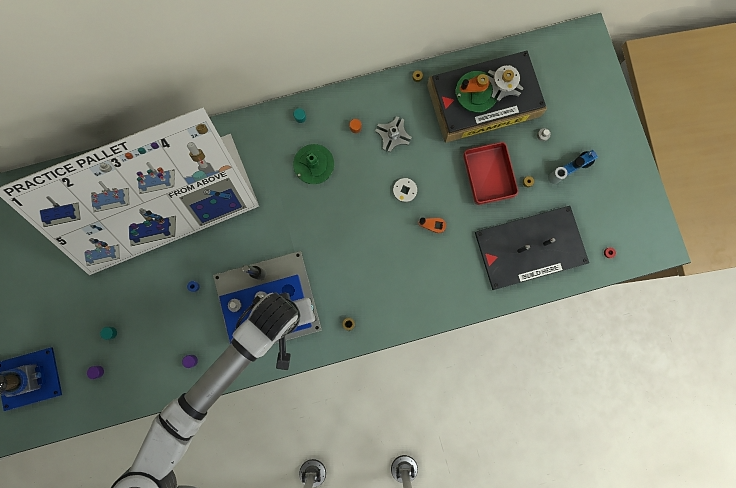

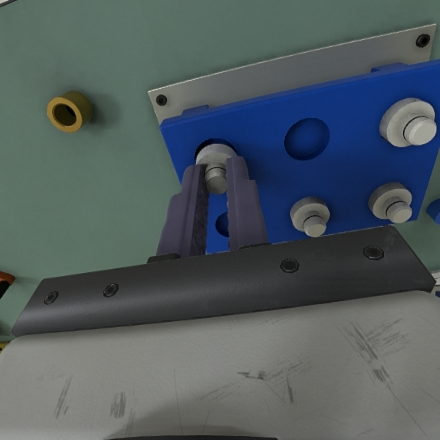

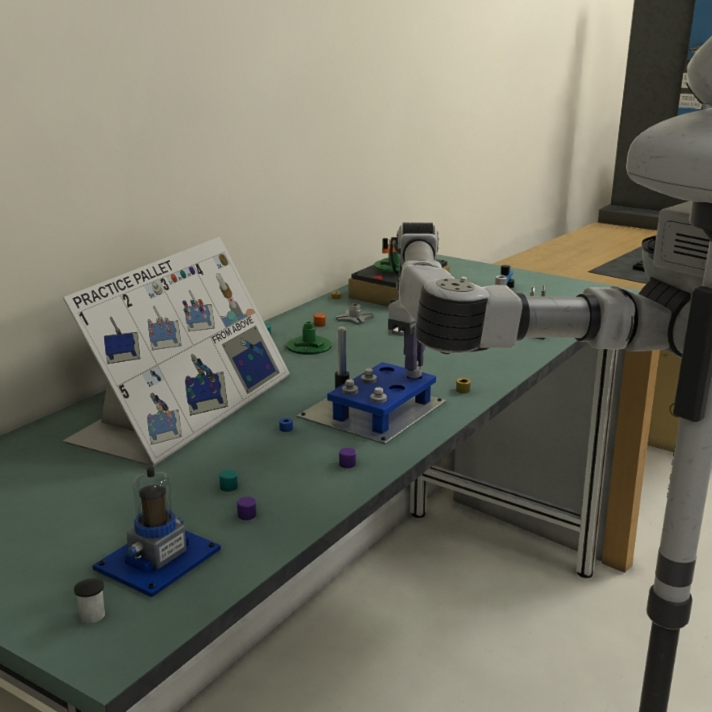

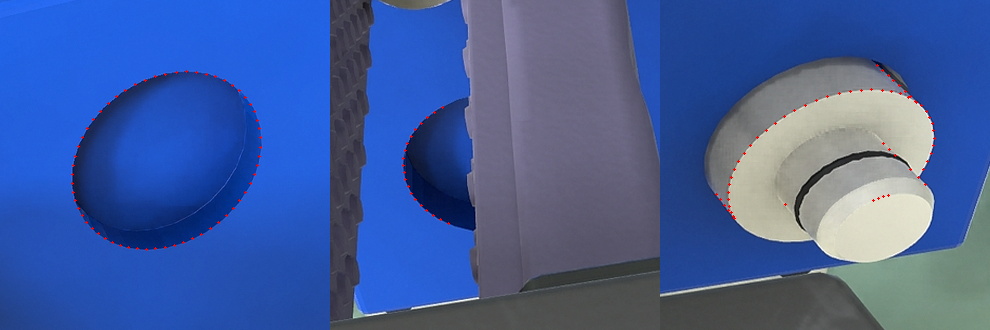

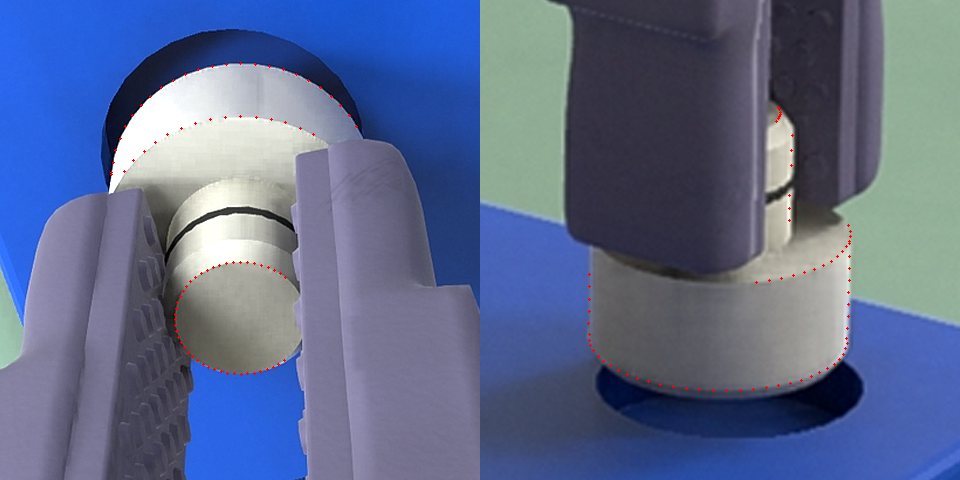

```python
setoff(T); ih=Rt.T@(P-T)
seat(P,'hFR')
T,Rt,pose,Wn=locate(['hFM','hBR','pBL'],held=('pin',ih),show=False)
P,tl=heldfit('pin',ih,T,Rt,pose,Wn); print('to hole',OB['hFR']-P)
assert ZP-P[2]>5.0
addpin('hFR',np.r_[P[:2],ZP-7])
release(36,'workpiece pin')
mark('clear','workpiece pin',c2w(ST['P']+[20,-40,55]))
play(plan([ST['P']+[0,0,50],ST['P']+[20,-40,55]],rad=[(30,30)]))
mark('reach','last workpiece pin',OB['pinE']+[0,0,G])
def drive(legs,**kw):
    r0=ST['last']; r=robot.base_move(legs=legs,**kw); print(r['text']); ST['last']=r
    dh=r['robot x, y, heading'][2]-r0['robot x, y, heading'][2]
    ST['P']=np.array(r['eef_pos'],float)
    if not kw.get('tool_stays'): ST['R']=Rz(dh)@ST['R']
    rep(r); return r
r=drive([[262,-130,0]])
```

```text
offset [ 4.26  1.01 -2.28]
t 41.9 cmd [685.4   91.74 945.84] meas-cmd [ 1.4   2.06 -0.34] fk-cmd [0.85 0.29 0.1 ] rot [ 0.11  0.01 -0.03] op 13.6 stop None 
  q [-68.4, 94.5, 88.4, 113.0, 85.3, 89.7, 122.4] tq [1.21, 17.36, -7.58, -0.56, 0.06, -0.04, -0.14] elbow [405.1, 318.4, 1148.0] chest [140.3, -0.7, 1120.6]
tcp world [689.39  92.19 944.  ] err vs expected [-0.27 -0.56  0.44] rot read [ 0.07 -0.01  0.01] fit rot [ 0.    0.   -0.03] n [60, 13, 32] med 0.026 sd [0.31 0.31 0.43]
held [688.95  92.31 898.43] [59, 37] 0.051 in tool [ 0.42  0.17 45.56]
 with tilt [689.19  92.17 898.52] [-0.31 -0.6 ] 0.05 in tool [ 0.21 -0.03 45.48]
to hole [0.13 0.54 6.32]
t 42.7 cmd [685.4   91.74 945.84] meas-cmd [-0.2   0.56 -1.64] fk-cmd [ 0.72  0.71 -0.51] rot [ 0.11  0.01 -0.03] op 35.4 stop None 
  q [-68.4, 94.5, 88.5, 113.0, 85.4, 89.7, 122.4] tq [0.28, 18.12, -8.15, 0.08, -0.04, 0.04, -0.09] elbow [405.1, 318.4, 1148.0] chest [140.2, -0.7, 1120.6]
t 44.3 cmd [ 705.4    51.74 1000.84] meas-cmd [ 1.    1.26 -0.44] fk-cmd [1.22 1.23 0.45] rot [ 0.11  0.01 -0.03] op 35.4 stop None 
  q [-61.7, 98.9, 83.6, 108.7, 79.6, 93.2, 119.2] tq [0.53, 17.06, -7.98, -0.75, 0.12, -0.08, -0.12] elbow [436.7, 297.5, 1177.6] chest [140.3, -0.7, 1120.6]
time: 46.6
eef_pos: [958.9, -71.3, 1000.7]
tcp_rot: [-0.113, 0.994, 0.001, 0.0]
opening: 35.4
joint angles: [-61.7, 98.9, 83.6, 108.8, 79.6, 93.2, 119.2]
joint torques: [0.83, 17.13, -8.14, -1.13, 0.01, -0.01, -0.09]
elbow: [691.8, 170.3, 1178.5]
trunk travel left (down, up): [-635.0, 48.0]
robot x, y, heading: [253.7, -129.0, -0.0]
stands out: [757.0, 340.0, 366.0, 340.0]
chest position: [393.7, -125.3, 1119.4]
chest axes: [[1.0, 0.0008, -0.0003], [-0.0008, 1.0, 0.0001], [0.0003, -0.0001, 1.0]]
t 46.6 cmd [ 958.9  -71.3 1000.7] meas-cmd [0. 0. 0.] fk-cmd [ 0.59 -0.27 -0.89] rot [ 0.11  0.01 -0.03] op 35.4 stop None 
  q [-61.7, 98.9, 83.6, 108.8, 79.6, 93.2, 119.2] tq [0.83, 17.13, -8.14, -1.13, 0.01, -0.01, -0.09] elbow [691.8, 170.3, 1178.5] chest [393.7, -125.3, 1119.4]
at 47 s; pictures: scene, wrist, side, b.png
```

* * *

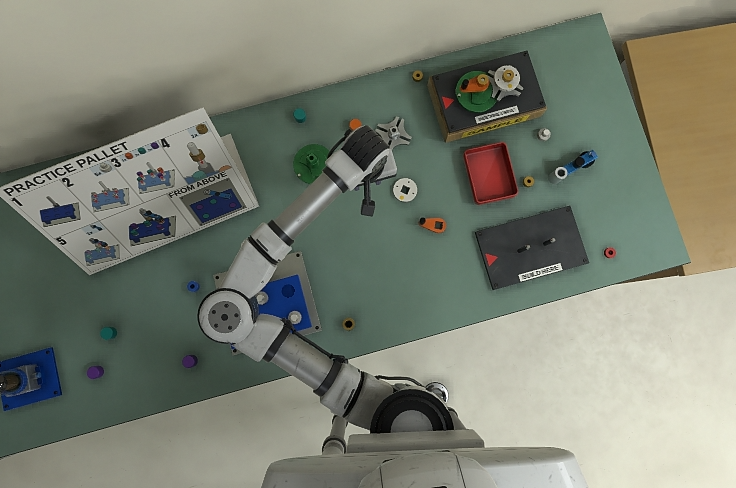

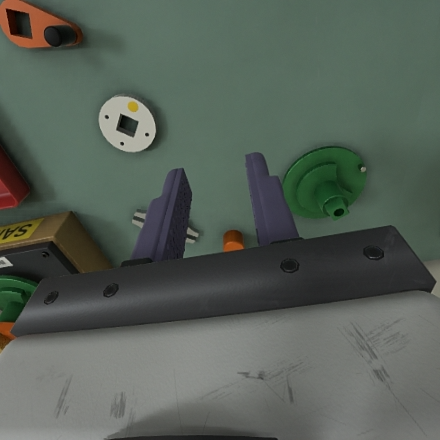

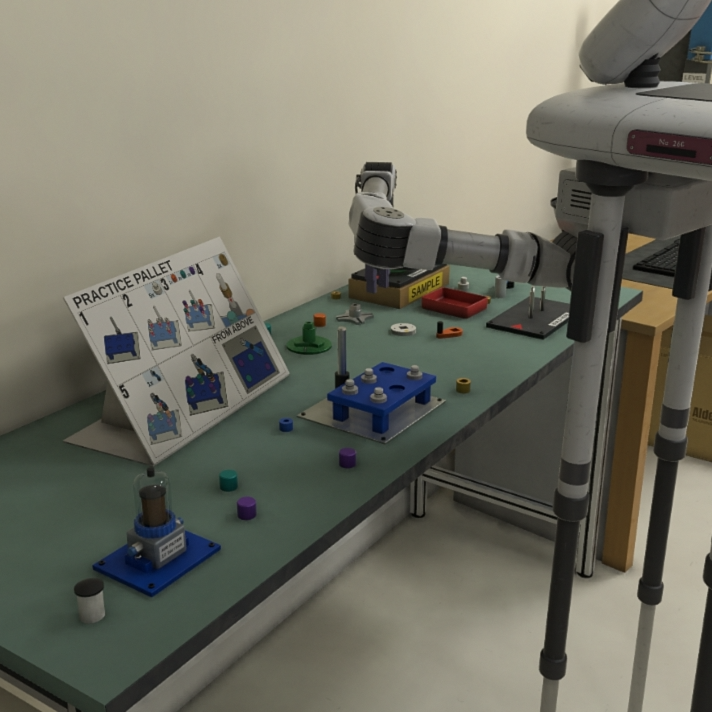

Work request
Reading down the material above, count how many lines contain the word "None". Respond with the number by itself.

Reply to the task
4